- Also known as: Ivy York
- Born: 1981 (age 44–45)
- Origin: Adelaide, South Australia, Australia
- Genres: Pop
- Occupation: Singer
- Instrument: Vocals
- Years active: 1999–2010
- Labels: AMC/EMI; Rough Trade;

= Aleesha Rome =

Aleesha Rome (born 1981), known later in her career as Ivy York, is a former Australian pop singer. Her second single, "Search My Heaven", was released in November 1999, which peaked at No. 20 on the ARIA Singles Chart. She issued her debut solo album, Aleesha Rome (March 2000) and relocated to London in late 2001. Her second album, The Call of Spring (2009), was issued under the name, Ivy York. In 2010 she retired from her singing career due to spasmodic dysphonia, which affected her vocal cords.

== Biography ==

Originally from Adelaide, Aleesha Rome was born in 1981. From the age of nine she sang in karaoke competitions. She started singing lessons from the age of 12 and moved to Sydney at age 17, where she worked as a receptionist. She submitted one of her karaoke tapes in answer to a "Singer Wanted" ad in the local street press.

Rome signed a recording contract with Albert Music. Her debut single, "One of Us Has Changed", was released in 1999. She had started recording about nine months earlier. It was a five-track CD single with the lead track co-written by Barry Andrews and Elizabeth Scott; Andrews was also its co-producer.

Her second single, "Search My Heaven", appeared in November 1999, which peaked at No. 20 on the ARIA Singles Chart. Also in that month she signed a three-year deal with EMI for European and Canadian releases.

Rome's self-titled debut album appeared on 27 March 2000 via AMC/EMI. It was recorded at Albert Studios, Sydney with co-production by Andrews and Sam Horsburgh; Andrews co-wrote eight of its twelve tracks. Ahead of the album she was interviewed for hEARd Magazine and described how, "I just got lucky I guess.

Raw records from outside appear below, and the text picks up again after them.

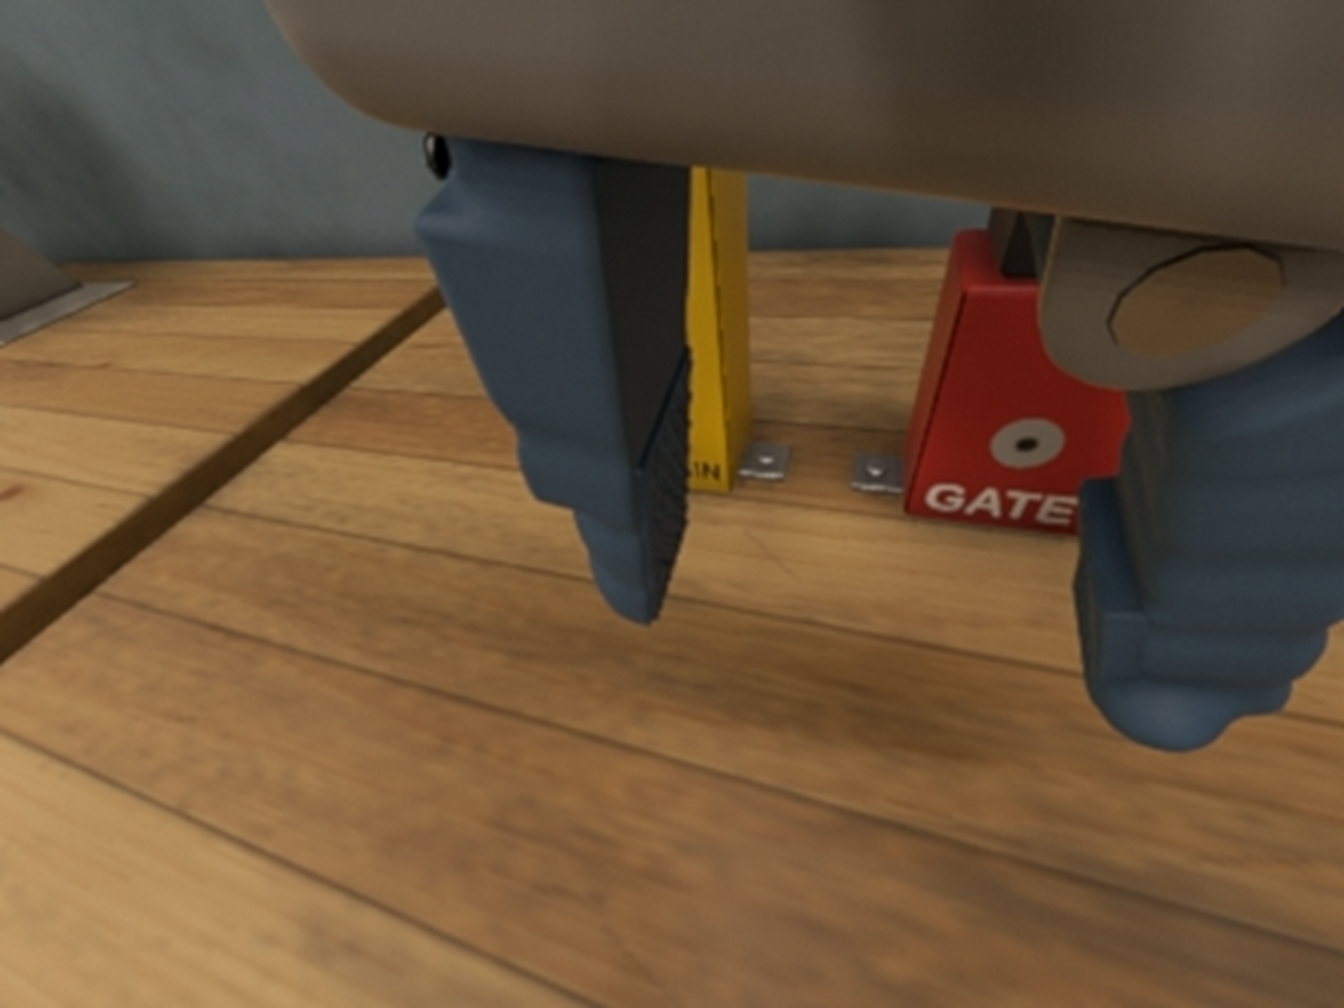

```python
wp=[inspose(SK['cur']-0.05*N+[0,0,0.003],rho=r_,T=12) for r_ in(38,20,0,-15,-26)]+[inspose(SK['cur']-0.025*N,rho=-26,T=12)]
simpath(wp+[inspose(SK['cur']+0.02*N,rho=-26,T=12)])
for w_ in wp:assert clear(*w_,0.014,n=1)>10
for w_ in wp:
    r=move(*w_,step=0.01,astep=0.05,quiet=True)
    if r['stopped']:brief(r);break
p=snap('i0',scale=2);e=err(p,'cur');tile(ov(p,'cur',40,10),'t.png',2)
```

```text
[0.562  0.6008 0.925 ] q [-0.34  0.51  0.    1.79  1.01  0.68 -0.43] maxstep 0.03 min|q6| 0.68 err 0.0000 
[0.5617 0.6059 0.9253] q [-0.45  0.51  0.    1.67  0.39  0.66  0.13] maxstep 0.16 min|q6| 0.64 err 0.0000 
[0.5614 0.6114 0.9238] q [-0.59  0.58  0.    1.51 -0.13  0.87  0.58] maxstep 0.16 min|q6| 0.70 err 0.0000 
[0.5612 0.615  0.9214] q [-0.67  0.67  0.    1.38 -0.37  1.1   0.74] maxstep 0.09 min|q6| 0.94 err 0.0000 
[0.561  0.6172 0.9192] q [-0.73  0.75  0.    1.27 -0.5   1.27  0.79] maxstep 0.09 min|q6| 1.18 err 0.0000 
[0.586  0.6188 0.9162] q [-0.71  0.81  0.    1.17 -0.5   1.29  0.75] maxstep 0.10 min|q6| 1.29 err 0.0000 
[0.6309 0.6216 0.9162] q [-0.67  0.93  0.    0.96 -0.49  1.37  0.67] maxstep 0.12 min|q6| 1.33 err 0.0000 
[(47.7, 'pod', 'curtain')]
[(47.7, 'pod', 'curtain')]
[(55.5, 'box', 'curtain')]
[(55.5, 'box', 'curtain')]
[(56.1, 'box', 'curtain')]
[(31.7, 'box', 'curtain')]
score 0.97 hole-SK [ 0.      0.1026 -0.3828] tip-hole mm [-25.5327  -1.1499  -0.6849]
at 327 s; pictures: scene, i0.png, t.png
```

At first, when I got the deal with Alberts, I was working part time & doing recording at Alberts during lunch hours, but now I'm doing it full time, so there's something that I always wanted to do, become a singer full time, so even if nothing else happens much, I've already made it to here." In March she toured Australia and then performed in Europe, Canada and the United States. Both singles were later re-issued in Germany.

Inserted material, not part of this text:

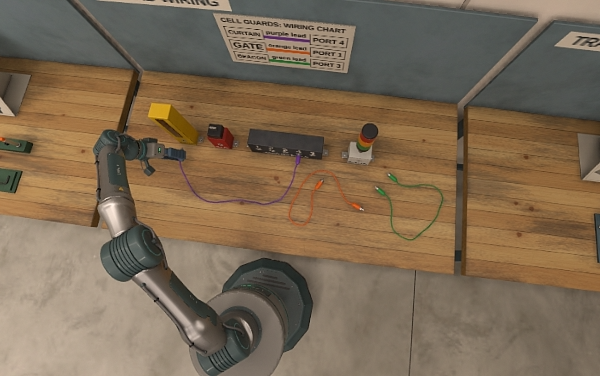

Frustrated with the lack of control over her music, Rome relocated to the United Kingdom in 2001; and began composing her own songs and playing clubs around London. Under her new persona, Ivy York, she led an indie group, Ivy York Band. In 2009 she released her second solo album, The Call of Spring, as Ivy York, which was produced by Ravi (Rav) Panesar. It was released on Rough Trade Records in April 2010 and was described by Bollywood Spices correspondent as "Merging vintage-country & western, with Brit-pop and retro Bollywood, injected with a decent dose of indie." She retired from performing after developing spasmodic dysphonia in 2010.

==Discography==

===Albums===

- Aleesha Rome (27 March 2000) – Albert Music/EMI Music Australia
1. "Search My Heaven" (3:54)
2. "One of Us Has Changed" (3:37)
3. "If Only I Could Cry" (4:04)
4. "Without You" (3:59)
5. "I Didn't Have the Heart" (3:26)
6. "Yours Truly" (4:07)
7. "Do You Feel Me" (3:11)
8. "3 Words" (3:38)
9. "Hazy Days" (5:35)
10. "Real World" (4:20)
11. "Search My Heaven (Mont Blanc House Mix)" (3:44)
12. "One Of Us Has Changed (Absolute Spirit Mix)" (3:20)

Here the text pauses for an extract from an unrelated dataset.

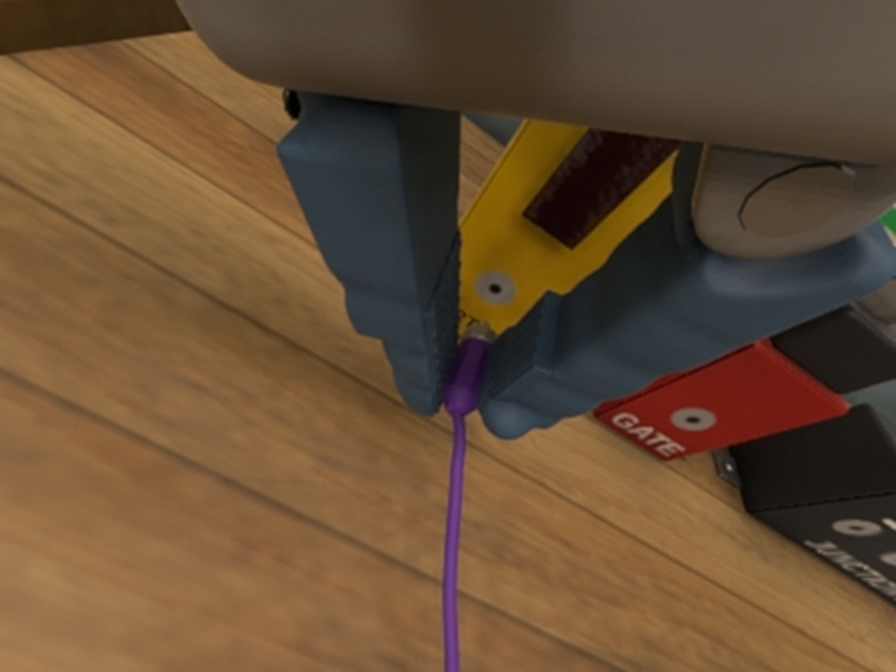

Aleesha Rome was produced by Barry Andrews and Sam Horsburgh with various remixes by Thunderground, Matt Meyers and The Wah Brothers.

- The Call of Spring (2009)

=== Singles ===

List of singles, with selected chart positions
Title: Year; Peak chart positions; Album
AUS
"One of Us Has Changed": 1999; 56; Aleesha Rome
"Search My Heaven": 20
"Do You Feel Me?": 2000; 168

All three of the singles were produced by Barry Andrews and Sam Horsburgh with various remixes by Thunderground, Matt Meyers and The Wah Brothers.